Kedua, perilaku para pejabat negara Indonesia Raya masih mencerminkan tingginya ego pribadi dan kelompok. Cermin paling buruk tampak dari dunia Yudikatif yang merefleksikan borok busuk yang bau dengan beberapa dinamika centil yang seolah-olah merupakan upaya tegas membangun independensi hukum. Cermin berikutnya yang sudah semakin membaik adalah dunia legislatif, meski masih jauh dari harapan perbaikan demi perbaikan menjanjikan terciptanya dunia politik yang santun dan perjuangan kelompok yang tidak merugikan kepentingan umum rakyat Indonesia. Di kalangan eksekutif baik di pusat maupun daerah relatif masih sarat dengan kepentingan sesaat. Walaupun hal itu dianggap sebagai resiko demokrasi, namun rakyat harus sadar dan memiliki sikap dalam memilih pemimpin di masa mendatang, yaitu pemimpin yang berani dan sungguh-sungguh berjuang untuk kemajuan bersama seluruh bangsa Indonesia untuk tingkat nasional, dan untuk kemajuan daerah di tingkat lokal. Kelakuan para elit seringkali justru menjadi penghambat pembangunan nasional karena ada benturan kepentingan di antara mereka.
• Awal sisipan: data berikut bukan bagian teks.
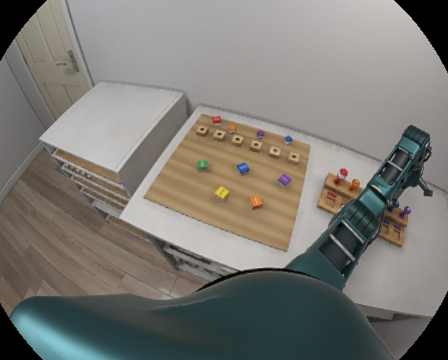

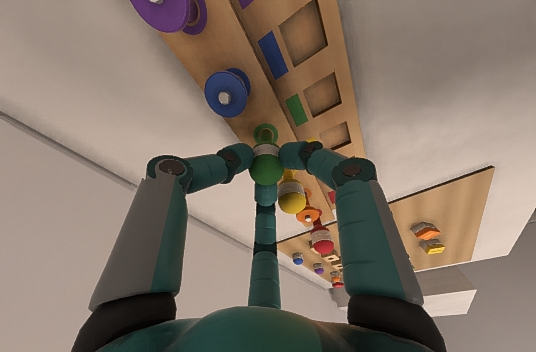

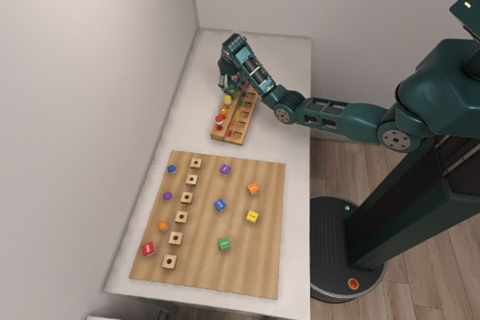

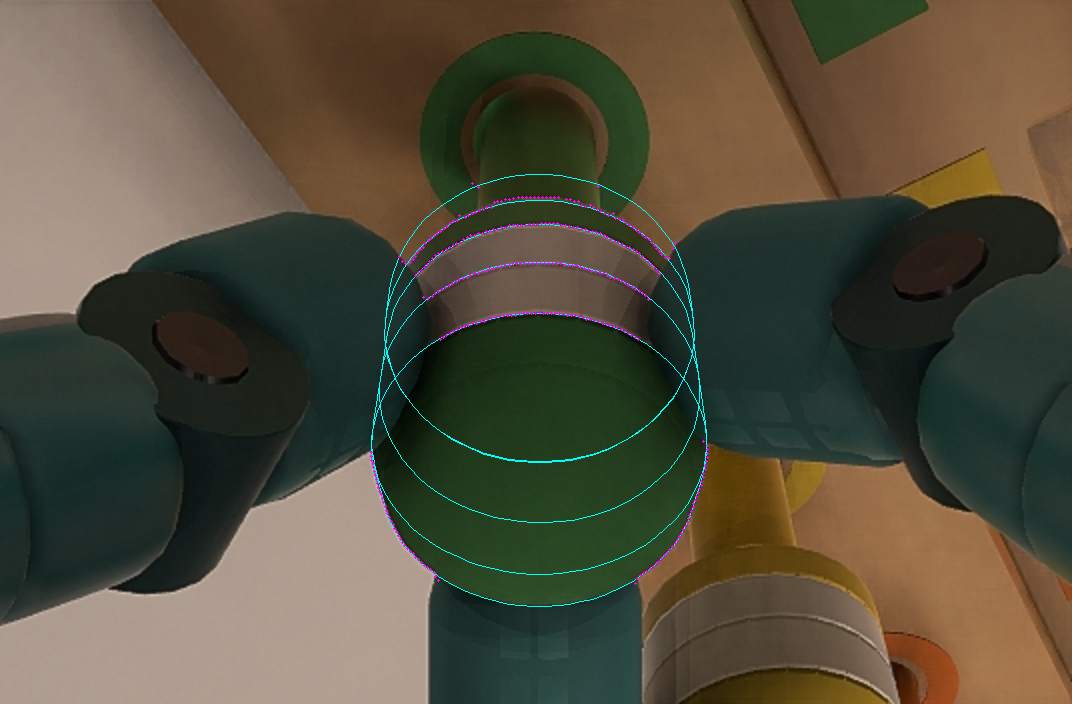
Ketiga, merosotnya profesionalisme aparatur negara tercermin dari persoalan-persoalan yang dimulai dari awal pendidikan, seperti sekolah kedinasan, sampai pada pembinaan dan karir yang perlu terus diperbaiki. Lebih jauh lagi juga menyentuh masalah sistem penggajian dan pensiun.

Keempat, masalah korupsi masih menjadi penyakit terbesar di negeri Indonesia Raya yang harus segera diatasi secara menyeluruh dan terus Keempat, masalah korupsi masih menjadi penyakit terbesar di negeri Indonesia Raya yang harus segera diatasi secara menyeluruh dan terus

Beberapa catatan di atas dalam tataran yang wajar merupakan hal yang biasa di negara manapun. Tetapi mengapa kita tidak merasakan adanya derap langkah kompak dalam kerangka Indonesia Raya membangun bangsa dan negara Indonesia?

Biarpun sudah klise dan membosankan tidak ada salahnya bila kita mengingatkan diri kita sendiri tentang masa depan bangsa Indonesia membangun Indonesia Raya.